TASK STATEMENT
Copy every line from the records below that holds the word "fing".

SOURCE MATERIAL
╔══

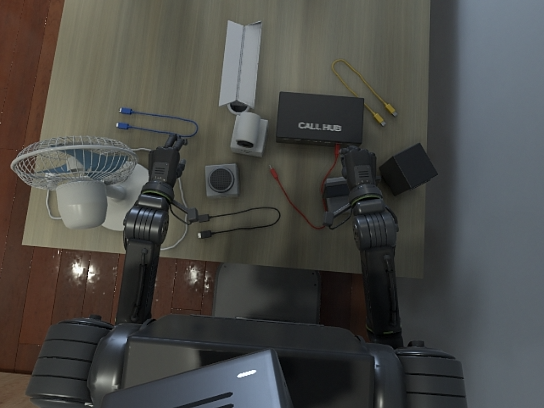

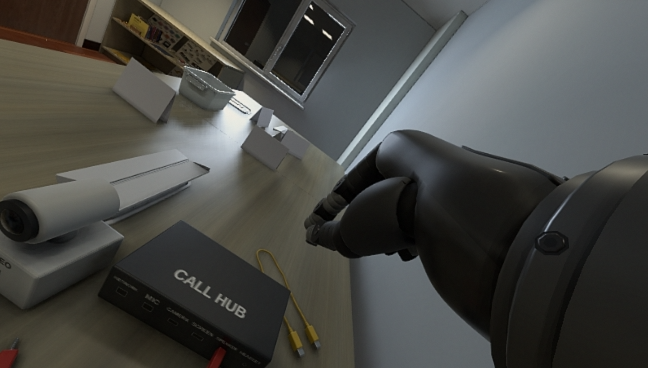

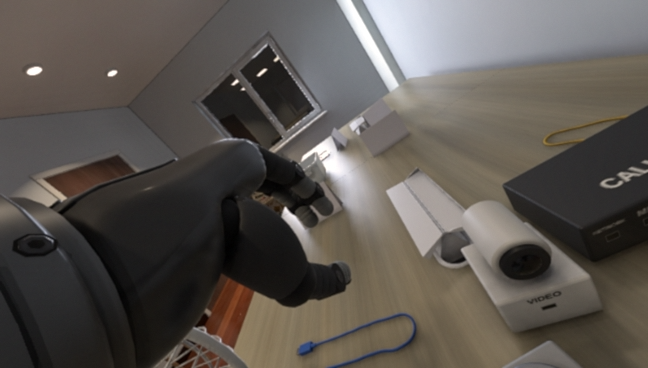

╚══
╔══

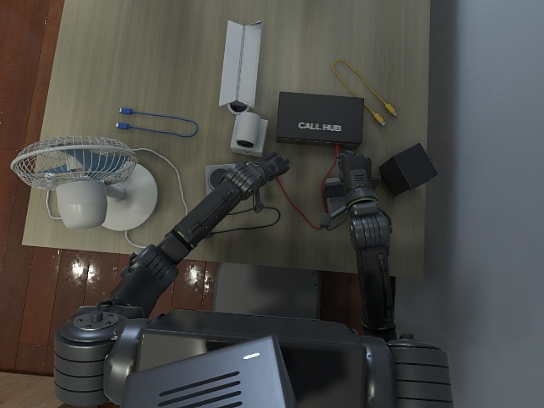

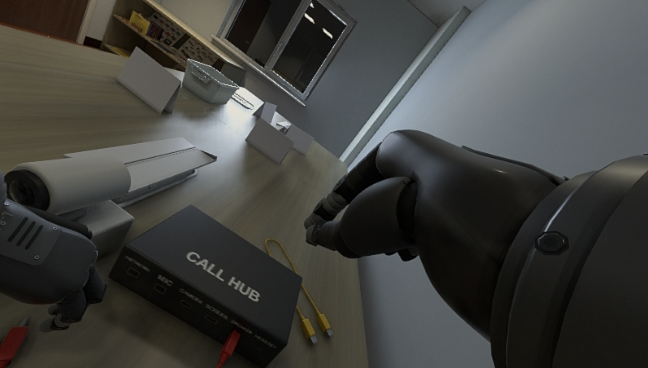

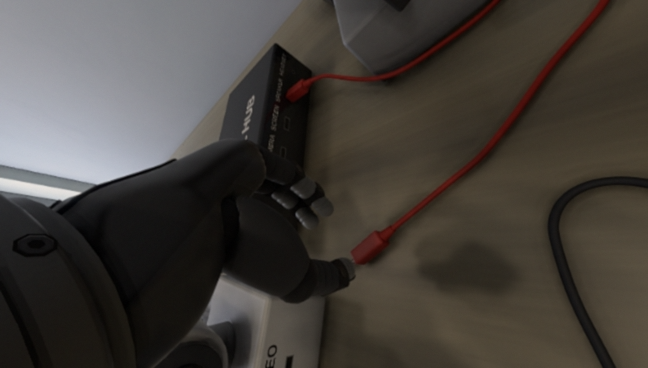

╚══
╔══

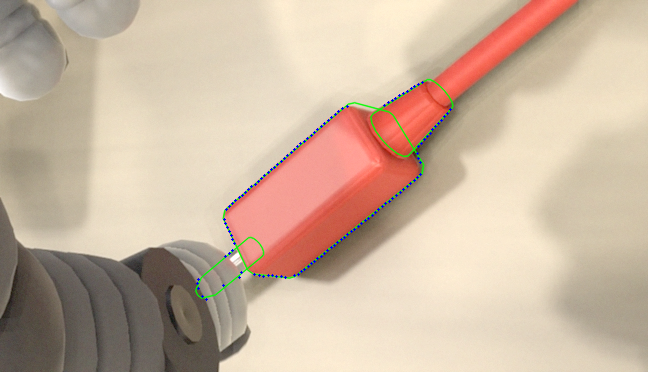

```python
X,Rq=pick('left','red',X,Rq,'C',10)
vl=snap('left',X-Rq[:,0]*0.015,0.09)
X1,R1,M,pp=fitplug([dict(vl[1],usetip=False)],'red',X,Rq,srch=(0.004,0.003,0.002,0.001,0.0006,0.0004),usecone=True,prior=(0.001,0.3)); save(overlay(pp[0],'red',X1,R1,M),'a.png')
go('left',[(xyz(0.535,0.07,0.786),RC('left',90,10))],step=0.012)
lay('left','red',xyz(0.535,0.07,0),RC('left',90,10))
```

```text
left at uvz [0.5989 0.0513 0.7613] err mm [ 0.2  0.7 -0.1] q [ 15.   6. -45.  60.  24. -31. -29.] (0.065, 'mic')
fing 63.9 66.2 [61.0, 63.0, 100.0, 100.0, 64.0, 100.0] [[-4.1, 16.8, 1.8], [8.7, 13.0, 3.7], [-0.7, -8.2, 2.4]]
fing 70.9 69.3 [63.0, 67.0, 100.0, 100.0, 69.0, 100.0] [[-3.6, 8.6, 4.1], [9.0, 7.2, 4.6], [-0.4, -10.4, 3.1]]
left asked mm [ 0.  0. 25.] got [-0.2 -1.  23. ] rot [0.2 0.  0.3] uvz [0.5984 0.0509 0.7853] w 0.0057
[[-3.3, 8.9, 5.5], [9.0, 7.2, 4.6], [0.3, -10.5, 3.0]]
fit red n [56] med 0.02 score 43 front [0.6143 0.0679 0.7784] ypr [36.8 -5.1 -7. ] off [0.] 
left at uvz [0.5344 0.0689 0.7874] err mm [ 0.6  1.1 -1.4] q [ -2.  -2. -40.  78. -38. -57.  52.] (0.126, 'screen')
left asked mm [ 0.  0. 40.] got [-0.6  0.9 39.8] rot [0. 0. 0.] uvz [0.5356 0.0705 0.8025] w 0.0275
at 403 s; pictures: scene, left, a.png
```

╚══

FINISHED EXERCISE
fing 63.9 66.2 [61.0, 63.0, 100.0, 100.0, 64.0, 100.0] [[-4.1, 16.8, 1.8], [8.7, 13.0, 3.7], [-0.7, -8.2, 2.4]]
fing 70.9 69.3 [63.0, 67.0, 100.0, 100.0, 69.0, 100.0] [[-3.6, 8.6, 4.1], [9.0, 7.2, 4.6], [-0.4, -10.4, 3.1]]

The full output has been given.